Words more then mean it
When they count for one like you
Love is here any cloud in the sky
Would you be my flushing bride?

-Never Met a Girl Like You Before, Flogging Molly

December 1968

Having a wedding in one's parents' backyard, in the middle of winter no less, was probably the worst idea ever. Of course, if one had different parents than Petula Cordingley had been saddled with at birth, the entire thing might not be so bad.

Not that she'd had any say in selecting the date. Her mother subscribed to some silly old witches' tale that brides who married on the first day of the New Year, starting the year fresh as a bride, would be lucky in their marriages. And so here it was, New Year's Eve, and Petula was wishing she could have eloped to somewhere tropical. Maybe never come back, either.

She'd sort of been hoping her fiancé would help her out by refusing the date, but he was so agreeable that he'd simply said yes to whatever ridiculous schemes her mother had concocted, and now Petula was stuck, with the whole winter wedding, no aspect of which she'd been allowed to choose. She had not chosen the date. She had not chosen the food. She had not chosen her wedding attendants (Thomas had been allowed to, which she thought was unfair, but this was probably only because Petula did not have any brothers her family could foist onto him).
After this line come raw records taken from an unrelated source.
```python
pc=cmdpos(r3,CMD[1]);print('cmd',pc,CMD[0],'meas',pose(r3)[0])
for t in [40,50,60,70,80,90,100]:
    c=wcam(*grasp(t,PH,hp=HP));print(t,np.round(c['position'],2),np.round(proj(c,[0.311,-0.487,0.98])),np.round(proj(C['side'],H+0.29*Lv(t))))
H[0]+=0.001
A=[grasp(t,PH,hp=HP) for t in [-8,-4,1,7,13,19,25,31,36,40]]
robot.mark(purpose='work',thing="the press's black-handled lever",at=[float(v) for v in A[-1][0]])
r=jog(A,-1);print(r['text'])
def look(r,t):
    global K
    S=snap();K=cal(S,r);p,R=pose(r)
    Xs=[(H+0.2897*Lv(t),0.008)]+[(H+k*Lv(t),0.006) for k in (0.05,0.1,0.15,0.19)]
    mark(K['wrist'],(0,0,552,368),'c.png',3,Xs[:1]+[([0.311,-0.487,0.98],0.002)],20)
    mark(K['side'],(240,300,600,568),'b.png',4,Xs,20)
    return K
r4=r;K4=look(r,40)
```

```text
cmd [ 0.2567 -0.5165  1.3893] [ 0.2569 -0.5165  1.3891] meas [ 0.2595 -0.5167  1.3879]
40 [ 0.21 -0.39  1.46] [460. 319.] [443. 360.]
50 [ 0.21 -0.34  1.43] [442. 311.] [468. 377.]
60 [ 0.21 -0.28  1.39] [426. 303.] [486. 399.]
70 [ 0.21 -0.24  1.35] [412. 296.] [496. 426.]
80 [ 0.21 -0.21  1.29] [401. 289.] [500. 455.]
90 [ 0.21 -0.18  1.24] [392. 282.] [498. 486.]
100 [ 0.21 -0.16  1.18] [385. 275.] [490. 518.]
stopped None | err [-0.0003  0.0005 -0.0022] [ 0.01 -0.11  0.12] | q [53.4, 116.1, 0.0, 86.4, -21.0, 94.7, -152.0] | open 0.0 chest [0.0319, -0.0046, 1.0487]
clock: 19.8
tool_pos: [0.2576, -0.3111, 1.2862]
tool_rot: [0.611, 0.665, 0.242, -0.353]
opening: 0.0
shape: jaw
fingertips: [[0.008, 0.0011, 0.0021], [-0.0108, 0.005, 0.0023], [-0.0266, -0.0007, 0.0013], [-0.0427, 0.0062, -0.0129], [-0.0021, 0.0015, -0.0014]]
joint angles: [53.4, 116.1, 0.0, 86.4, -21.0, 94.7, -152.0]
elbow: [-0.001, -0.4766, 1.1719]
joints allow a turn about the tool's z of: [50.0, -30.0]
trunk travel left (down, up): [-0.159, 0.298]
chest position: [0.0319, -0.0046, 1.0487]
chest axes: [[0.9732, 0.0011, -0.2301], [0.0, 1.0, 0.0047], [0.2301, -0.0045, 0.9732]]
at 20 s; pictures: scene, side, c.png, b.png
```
She had not even chosen her dress.

It had been her grandmother's dress. Neither of her sisters had been able to fit in it for their weddings, something Petula took a malicious pleasure in, but the dress was an antique, and it didn't suit her. She didn't want to wear it. She wanted one of the lovely, modern gowns the bridal magazines were always picturing, the models turning gracefully to show off their dresses. She didn't want the lace monstrosity. It required a corset. Honestly, it wasn't fair.

There was at least two feet of snow covering the grounds of her parents' house in Yorkshire. And her mother had chosen royal purple for the attendants' dresses, with pumps dyed to match. Petula had a very bad feeling about this. It probably would have been better to put Margaret and Penelope, her two older sisters and only bridesmaids, in royal purple snow boots.

One of her bratty nieces was part of the wedding party as well – Margaret's daughter – and there had been a very loud row over this, as Penelope also had a daughter. Margaret's had won by default, being of a more appropriate age (five) than Penelope's (two).

Penelope, commonly known as Penny, had decided to blame this on Petula, who didn't particularly want either little girl in her wedding. The two year old had eaten a rose off her bridal bouquet that morning, and honestly, that couldn't possibly be healthy, could it?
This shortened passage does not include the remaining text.